Alice, les contes et les mythes
D'emblée, dès le début du film, la comparaison avec Alice au Pays des Merveilles de Lewis Carroll, ou même avec Alice de l'autre côté du miroir, s'avère inévitable. La thématique du tunnel (que l'on retrouve également chez Ponyo à la fin du film) fait songer au tunnel dévalé par Alice. Mais, par opposition, là où Alice traverse à toute vitesse un lieu de passage en bric-à-brac et d'objets divers, Chihiro s'engouffre dans un tunnel sombre et silencieux, extrêmement sobre mais qui révélera par la suite des décors d'une très grande richesse ornementale. De plus, la symbolique des portes, du passage, du mouvement d'un espace à une autre, crible tout le film : le pont qui doit être traversé sans respirer, premier rituel de passage pour Chihiro, la porte de derrière pour aller voir le vieux Yamaji, les escaliers dangereux, l'ascenseur, les multiples portes des appartements de Yubaba, et surtout le passage fleuri emblématique du film, où Chihiro s'engouffre dans un champ de fleurs roses, celles-ci étant un écho direct au bouquet qui ouvre le film. Tout, dans Le Voyage de Chihiro, n'est que passage, traversée vers l'au-delà, d'une pièce à une autre, d'un étage à l'autre, d'un milieu à un autre, verticalement, horizontalement, en diagonale même, de l'eau (les bains) au ciel (le retour sur le dos du dragon). Et ces passages traduisent une forme de traversée mystique, vers un imaginaire autre, voire un enfer.

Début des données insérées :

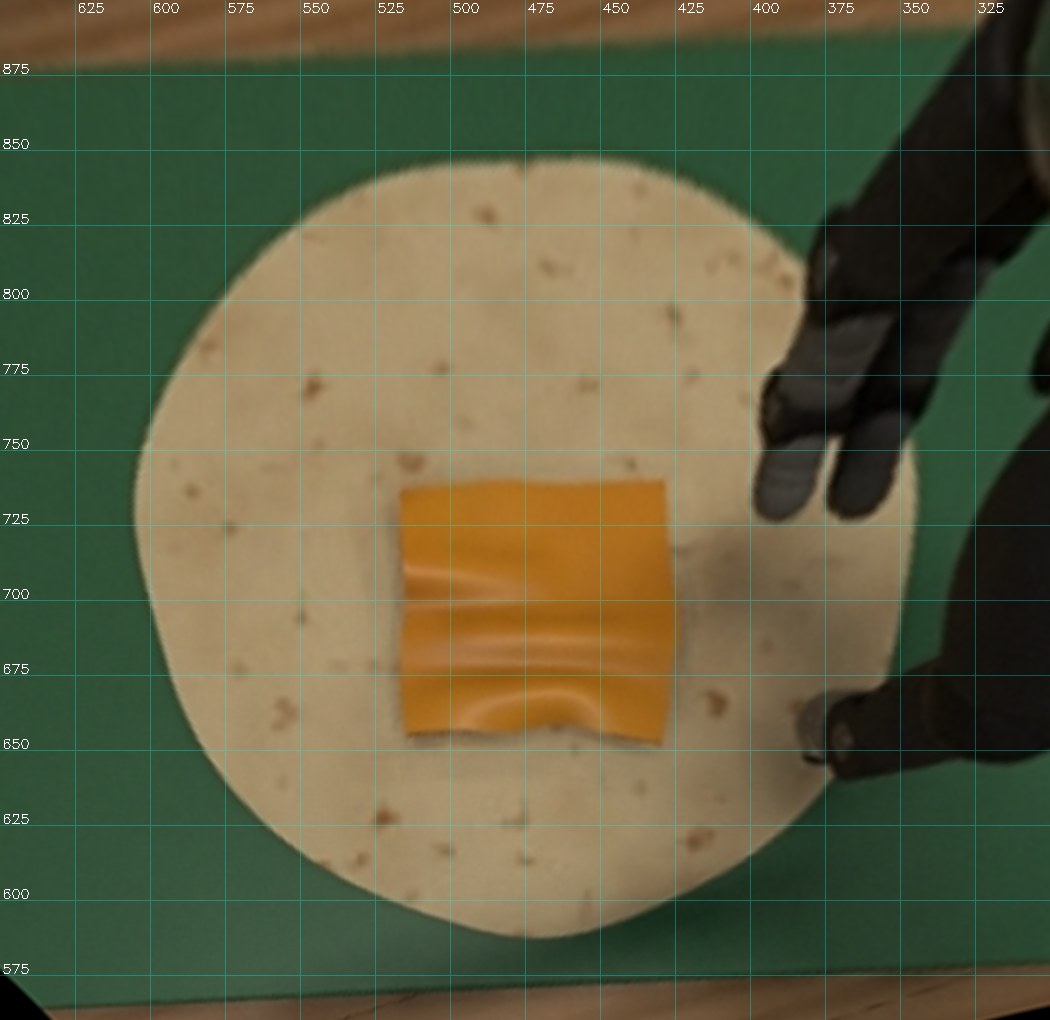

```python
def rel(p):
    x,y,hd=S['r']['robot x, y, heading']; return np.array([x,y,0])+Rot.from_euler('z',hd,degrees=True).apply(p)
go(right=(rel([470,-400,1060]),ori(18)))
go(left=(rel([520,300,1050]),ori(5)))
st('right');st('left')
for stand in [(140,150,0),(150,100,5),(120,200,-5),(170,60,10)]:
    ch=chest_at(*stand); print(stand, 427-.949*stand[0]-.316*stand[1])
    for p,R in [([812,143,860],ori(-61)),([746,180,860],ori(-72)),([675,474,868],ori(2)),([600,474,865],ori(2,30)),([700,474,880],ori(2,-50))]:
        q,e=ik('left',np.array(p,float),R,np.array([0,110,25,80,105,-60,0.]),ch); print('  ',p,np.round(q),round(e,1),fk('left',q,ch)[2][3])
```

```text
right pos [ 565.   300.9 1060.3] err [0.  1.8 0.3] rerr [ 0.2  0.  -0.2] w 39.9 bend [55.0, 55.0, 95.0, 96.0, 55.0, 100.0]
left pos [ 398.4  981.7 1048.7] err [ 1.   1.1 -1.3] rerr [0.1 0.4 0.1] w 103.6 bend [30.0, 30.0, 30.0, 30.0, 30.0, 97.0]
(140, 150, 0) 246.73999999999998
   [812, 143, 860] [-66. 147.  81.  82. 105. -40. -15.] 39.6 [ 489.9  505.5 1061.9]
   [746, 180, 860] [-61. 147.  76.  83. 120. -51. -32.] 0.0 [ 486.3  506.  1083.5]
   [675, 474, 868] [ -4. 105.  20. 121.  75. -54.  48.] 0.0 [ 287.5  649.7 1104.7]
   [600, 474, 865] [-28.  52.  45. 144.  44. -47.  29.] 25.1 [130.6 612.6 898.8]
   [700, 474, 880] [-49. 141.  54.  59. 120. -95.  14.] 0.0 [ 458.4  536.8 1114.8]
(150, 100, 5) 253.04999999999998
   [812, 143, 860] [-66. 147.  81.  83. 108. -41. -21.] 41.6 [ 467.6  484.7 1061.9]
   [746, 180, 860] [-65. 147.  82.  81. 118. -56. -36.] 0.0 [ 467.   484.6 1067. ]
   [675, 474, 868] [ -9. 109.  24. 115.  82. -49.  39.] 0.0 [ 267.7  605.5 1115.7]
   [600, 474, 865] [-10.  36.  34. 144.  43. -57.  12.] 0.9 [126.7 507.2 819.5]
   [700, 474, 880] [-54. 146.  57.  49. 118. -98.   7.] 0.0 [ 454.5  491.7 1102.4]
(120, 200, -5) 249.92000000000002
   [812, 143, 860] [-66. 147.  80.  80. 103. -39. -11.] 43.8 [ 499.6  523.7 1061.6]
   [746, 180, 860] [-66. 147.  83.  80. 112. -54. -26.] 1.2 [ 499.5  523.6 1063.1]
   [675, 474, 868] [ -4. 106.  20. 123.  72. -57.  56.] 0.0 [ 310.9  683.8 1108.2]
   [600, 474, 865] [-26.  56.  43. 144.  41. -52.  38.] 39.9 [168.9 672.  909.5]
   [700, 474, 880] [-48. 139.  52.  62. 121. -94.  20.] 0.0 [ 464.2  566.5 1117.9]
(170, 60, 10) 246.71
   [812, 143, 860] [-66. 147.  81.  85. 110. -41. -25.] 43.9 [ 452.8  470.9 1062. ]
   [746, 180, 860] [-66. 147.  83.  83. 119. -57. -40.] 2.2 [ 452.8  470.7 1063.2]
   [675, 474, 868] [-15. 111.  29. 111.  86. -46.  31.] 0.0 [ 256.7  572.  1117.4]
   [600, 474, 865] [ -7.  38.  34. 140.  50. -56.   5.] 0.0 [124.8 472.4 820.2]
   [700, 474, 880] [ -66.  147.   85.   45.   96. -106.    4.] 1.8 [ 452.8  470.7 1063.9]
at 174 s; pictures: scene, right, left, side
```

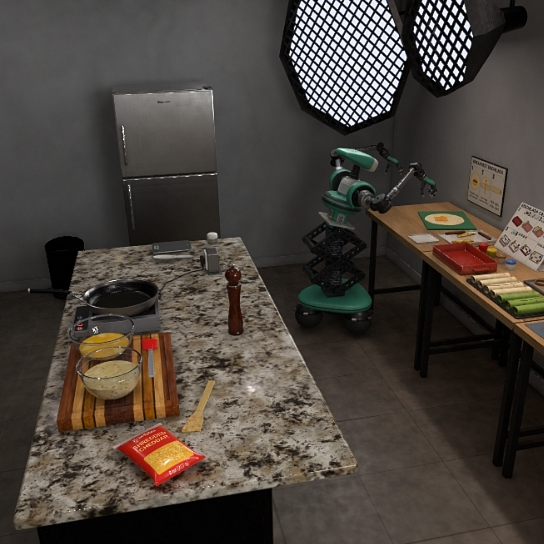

De fait, Le Voyage de Chihiro fait songer au conte, ou encore au mythe d'Orphée, avec son atmosphère mystérieuse et ses allusions poétiques. Chihiro bascule dans le monde des non-vivants, où les parents sont transformés en cochons tels des enfants pris au piège d'une sorcière. La scène de goinfrerie rappelle le conte d'Hansel et Gretel, qui s'incarne aussi dans la goinfrerie de Sans-visage réclamant des plats luxueux aux employés des bains. Et la structure des Bains rappelle elle-même un décor de conte, avec ses abords richement décorés, à tendance dorée ou rouge sombre, emplie de fresques, d'étoffes et de décorations multiples. La « teinte » du film est en elle-même particulière et atypique au vu de la couleur des autres films de Miyazaki : plus chaleureuse, plus exotique, les traits s'avèrent plus fins, les détails plus luxueux, et la lumière plus tamisée. Etrangeté du décor et de la cinématographie qui font de Chihiro un espace mystique, rappelant la richesse des temples chinois.

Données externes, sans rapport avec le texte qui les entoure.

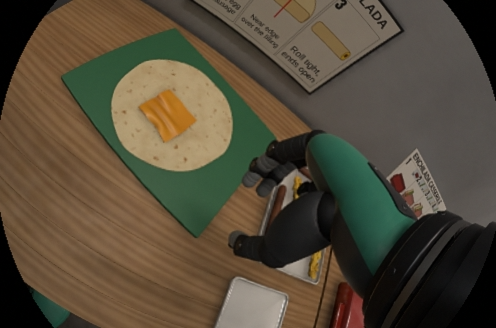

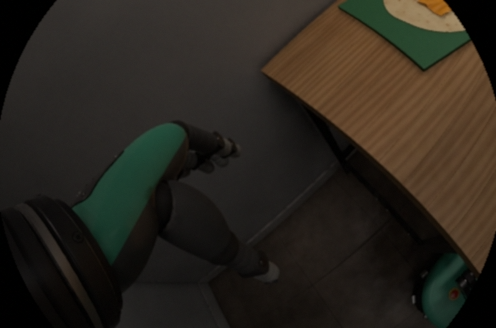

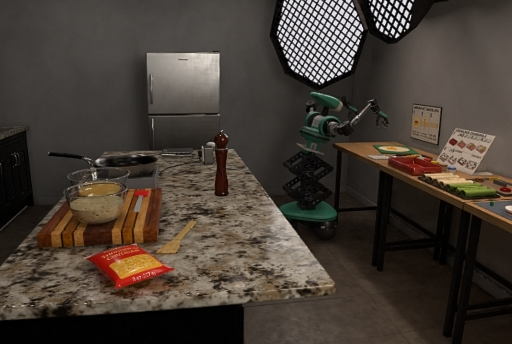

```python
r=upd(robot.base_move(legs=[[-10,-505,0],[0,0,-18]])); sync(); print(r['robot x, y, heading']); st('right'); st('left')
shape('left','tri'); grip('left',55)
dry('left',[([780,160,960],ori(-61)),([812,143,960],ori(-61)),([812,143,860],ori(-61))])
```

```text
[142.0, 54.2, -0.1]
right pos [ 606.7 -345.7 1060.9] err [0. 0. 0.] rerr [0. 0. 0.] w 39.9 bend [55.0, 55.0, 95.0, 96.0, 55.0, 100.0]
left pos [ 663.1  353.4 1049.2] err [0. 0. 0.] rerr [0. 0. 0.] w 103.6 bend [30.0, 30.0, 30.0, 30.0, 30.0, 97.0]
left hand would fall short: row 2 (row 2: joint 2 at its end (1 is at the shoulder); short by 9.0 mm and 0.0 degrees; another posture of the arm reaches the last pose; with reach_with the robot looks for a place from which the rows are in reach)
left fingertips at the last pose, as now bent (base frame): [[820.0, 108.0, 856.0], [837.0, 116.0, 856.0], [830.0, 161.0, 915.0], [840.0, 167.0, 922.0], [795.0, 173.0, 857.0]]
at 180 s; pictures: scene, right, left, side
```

Quant au mythe d'Orphée, il se retrouve dans la comparaison au royaume des morts, mais également dans une inversion du mythe. Orphée descend aux Enfers, se heurtant aux vents et aux obstacles, tandis que Chihiro est au contraire poussée vers le lieu maudit, poussée par ses parents ou par le vent qui s'engouffre dans le tunnel. Lorsque la nuit tombe, les rues sont peuplées de fantômes, des silhouettes noires transparentes, sortes d'âmes en peine rappelant les âmes des morts. Et bien évidemment, Chihiro doit quitter ce petit royaume sans se retourner, à l'image d'Orphée quittant les lieux avec Eurydice à la seule condition de ne pas la regarder dans les yeux.

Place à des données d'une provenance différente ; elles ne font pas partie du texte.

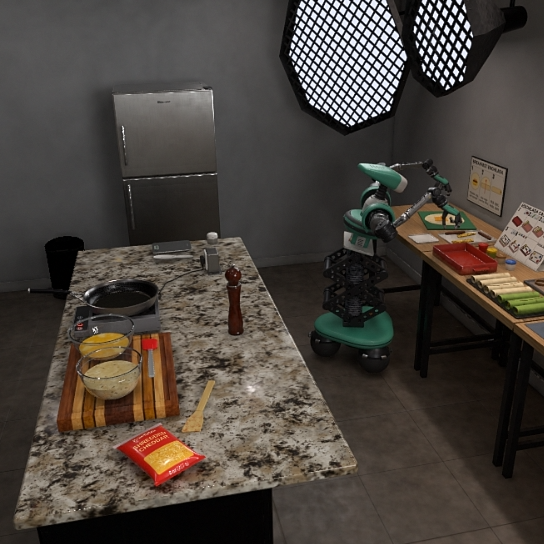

Enfin, il faut revenir sur les deux symboles emblématiques du film, à savoir l'eau et le train. Tous représentent l'idée du mouvement, mais un mouvement rétrospectif, vers le passé. L'eau est le symbole inévitable du cours du temps, marquant toutes les étapes initiatiques de Chihiro : le ruisseau traversé après le passage du tunnel, la forte nuit de pluie, la chute dans le bain du Dieu Putride, l'immense lac traversé à pieds jusqu'au train, et enfin ce souvenir d'enfance résolvant la clé du nom de Haku. Le train, quant à lui ouvre le film et c'est après son passage que Chihiro rencontre Haku. C'est ensuite à bord de ce train que le spectateur sera amené à quitter pour un instant le royaume des Bains et à découvrir des stations de gare isolées, flottantes, aux personnages énigmatiques. La musique de Joe Hisaishi, sur cette séquence, s'avère particulièrement mélancolique, créant une pause temporelle dans le rythme du film, l'avancée de Chihiro étant brusquement interrompue par ce retour à la paisibilité (le train avançant dans le sens inverse de celui du temps, allant de la droite vers la gauche), prolongé par la suite avec la visite dans la demeure de Zeniba, chaleureux foyer perdu dans la forêt. Tout comme dans tous ses films, le passé et le mouvement constituent pour Miyazaki un thème important et essentiel dans la construction de l'identité de ses œuvres : c'est par le retour au souvenir, aux sources que Chihiro retrouvera l'harmonie de sa vie de petite fille, tout en ayant grandi. Une forme de reconstruction identitaire peu à peu gagnée de l'autre côté du tunnel.
Commentaires
Bonsoir,
Premier article que je lis ici et quelle belle analyse que voici ! (le parallèle avec le mythe d'Orphée et Eurydice m'a même bluffé).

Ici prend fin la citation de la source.